If the genealogist is not a student of Heraldry, he will find it both interesting and probably advantageous to form some slight acquaintance with this fascinating subject. The question of the Arms of a Family are of more importance than its Crest and Motto, and through the knowledge of what arms are, and have been, borne by it, the identification of some of its members may be established.

But Heraldry is a wide subject, and many use arms and crests to which they are quite unable to prove their right.

On the other hand, many who now occupy a humble station are lineal descendants in the male line of ancient and historic families.

And, perhaps, our pedigree-hunter may be anxious to prove himself to be of noble or even royal descent.
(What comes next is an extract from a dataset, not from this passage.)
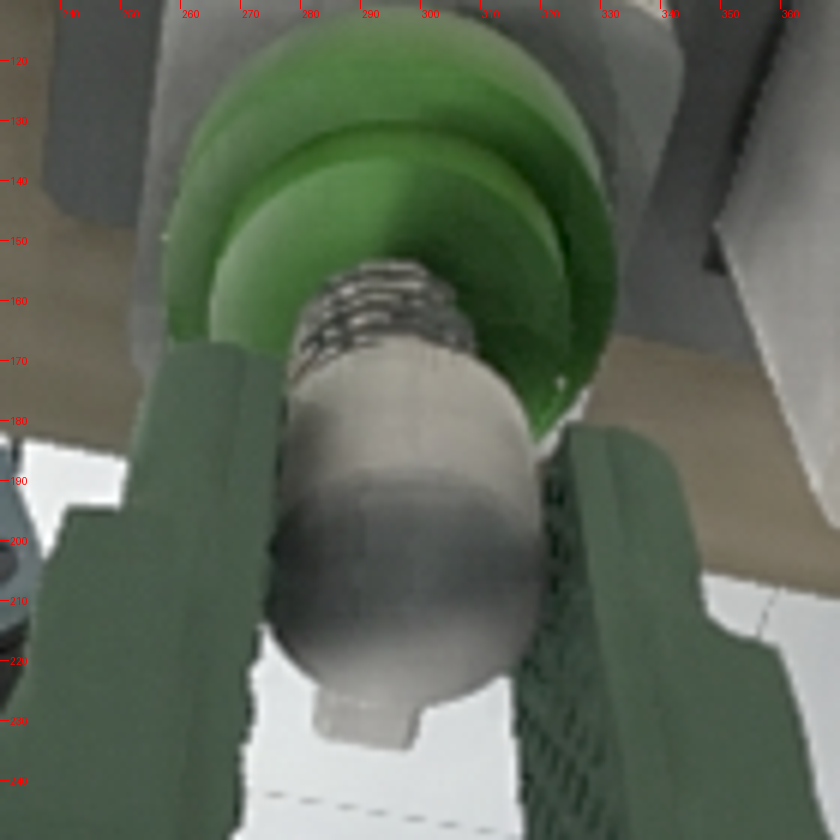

Some years ago an advertiser offered, for a certain fee, to prove to his clients that they were descended from kings of England. Naturally Truth the argus-eyed, spied this advertisement, and denounced the seeming imposture. But when matters were explained to him, Truth’s opinion somewhat altered.

The point in question is an interesting one. Every one, we may say, has had two parents, four grandparents, eight great-grandparents, and so on ad infinitum.

If the reader calculates the number of generations required to take him back to the Norman Conquest, allowing thirty years for each (there would be approximately twenty-eight), this will give him over a hundred million ancestors alive in 1066!

This number will in reality be much lessened by the fact of inter-marriages and relationships (so that the same individuals may be ancestors on both the paternal and maternal sides), also by other causes. But the fact remains that there was only a population of a few millions in Great Britain at the time of the Norman Conquest, and our ancestors at that date apparently consisted of a much greater number, so that the probabilities are that almost every Englishman of either Saxon or Norman ancestry must have been descended from every one living in England at the time of the Norman Conquest, including the Conqueror himself.

Of course, this works out also in another way, and makes us all descended from the serfs as well as from the lords of the soil. Though the matter may not be capable of demonstration, it is an interesting point to consider.

A genealogist, however, is not satisfied with a pedigree which cannot be proved, and if our pedigree-hunter thinks, either from the high qualities with which he is endowed, or from the knowledge of noble ancestors having adorned his family tree, that kings must have been undoubtedly numbered among his forbears—well, of course, he must make good his claim, perhaps even to royal descent in the male line.

This probably will not be a matter which can be accomplished, but he may possibly be able to prove that he is descended from English kings—though not in the direct male line—provided that some of his ancestors were of high social position.

As a matter of fact, the majority of our greater and lesser nobility are of royal descent, and if our pedigree-hunter’s ancestors were allied to such families, the descent in his case should be comparatively easy to prove.

To help towards this, he might consult Burke’s Royal Descents and Foster’s Royal Lineages; but if his family cannot claim the honour of royal ancestry, the “kind hearts” which are “more than coronets” may have been his proud heritage through a long line of forbears. And, taking into consideration the millions of ancestors which each noble lord has had, there cannot fail to have been some of low degree from whom he has been descended in bygone centuries.

Some families rise in the social scale, others descend, and the genealogist may come across numerous instances of the vicissitudes of families.

Heirs to the highest of what were regarded as extinct titles have been found occupying the very lowest positions in the social scale. Who knows whether some unexpected stroke of fortune may not come across our genealogical searcher. In fact, there are few limits as to the possibilities which may arise in pedigree-hunting.